Snap has acquired AI Factory, a startup developing image and video recognition, analysis and processing technology, the company confirmed.

Snap is using AI Factory’s tech to power Snapchat’s recently launched Cameos feature, in which users can insert a selfie of themselves, deepfakes-style, into a scene and and send the short, looping videos to friends via chat. With Cameos, which launched in mid-December, Snapchatters can make themselves into (among other things) a flying hotdog, a singing bird with a chef’s hat, a talking cat, or a dancing roast chicken.
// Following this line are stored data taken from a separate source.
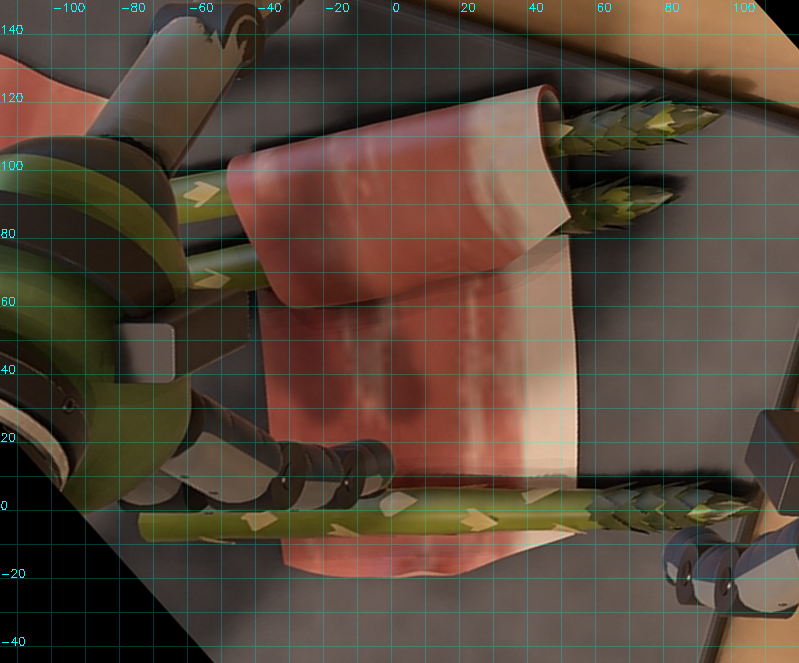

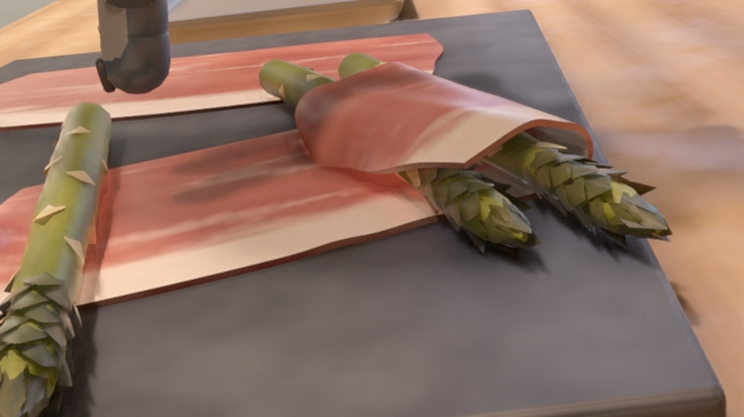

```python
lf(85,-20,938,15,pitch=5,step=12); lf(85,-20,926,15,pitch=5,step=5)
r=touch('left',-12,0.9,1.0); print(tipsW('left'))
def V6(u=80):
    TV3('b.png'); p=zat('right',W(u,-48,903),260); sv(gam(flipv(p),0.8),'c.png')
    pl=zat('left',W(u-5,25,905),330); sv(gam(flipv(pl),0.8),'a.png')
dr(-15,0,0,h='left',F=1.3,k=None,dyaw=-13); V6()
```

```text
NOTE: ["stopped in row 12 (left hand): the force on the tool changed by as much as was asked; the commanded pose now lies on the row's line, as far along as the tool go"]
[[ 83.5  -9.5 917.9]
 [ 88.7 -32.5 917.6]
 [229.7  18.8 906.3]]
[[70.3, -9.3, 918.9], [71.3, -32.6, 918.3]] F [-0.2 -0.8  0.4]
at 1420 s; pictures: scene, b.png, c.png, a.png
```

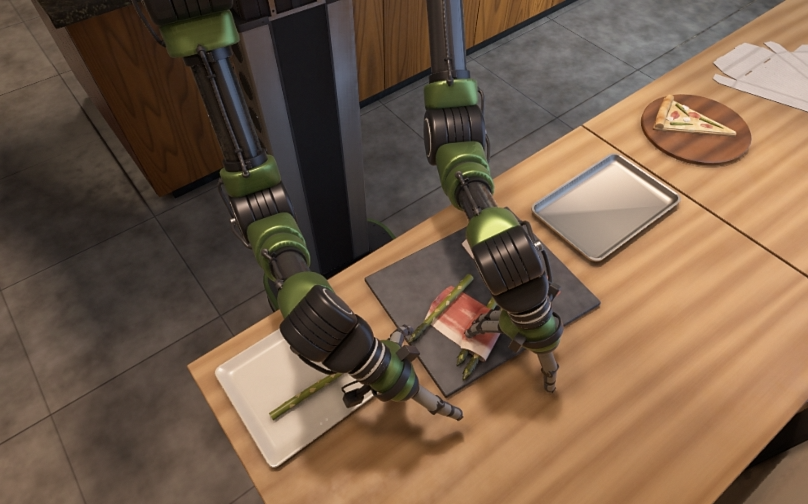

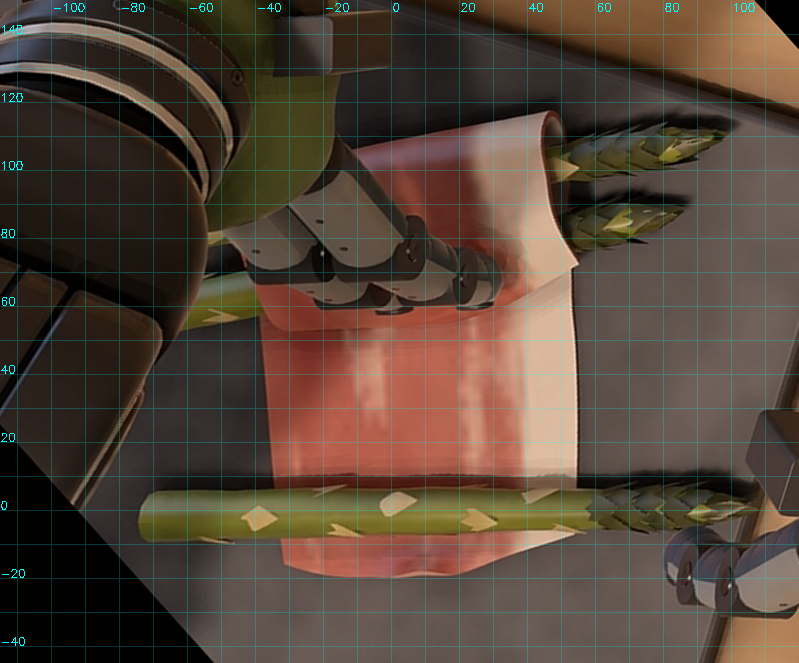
Snap paid $166 million for AI Factory, according to Ukranian tech publication AIN.ua, which first reported on the deal. A Snap spokesman declined to comment on the terms of the pact. AI Factory listed its headquarters in San Francisco with offices in the Ukraine.

AI Factory was founded by CEO Victor Shaburov, who previously founded facial-recognition startup Looksery — which Snapchat acquired in 2015. Snap used the Looksery technology to power its animated-selfie Lenses launched that year; Shaburov served as Snap’s director of engineering for three years following that deal, before departing in 2018 to form AI Factory.

The Cameos feature is located in Snapchat’s Chat menu, right beside Stickers, and began rolling out on iOS and Android apps last month. The initial feature includes some 150 Cameos and can let two Snapchat users co-star in a Cameo scene together.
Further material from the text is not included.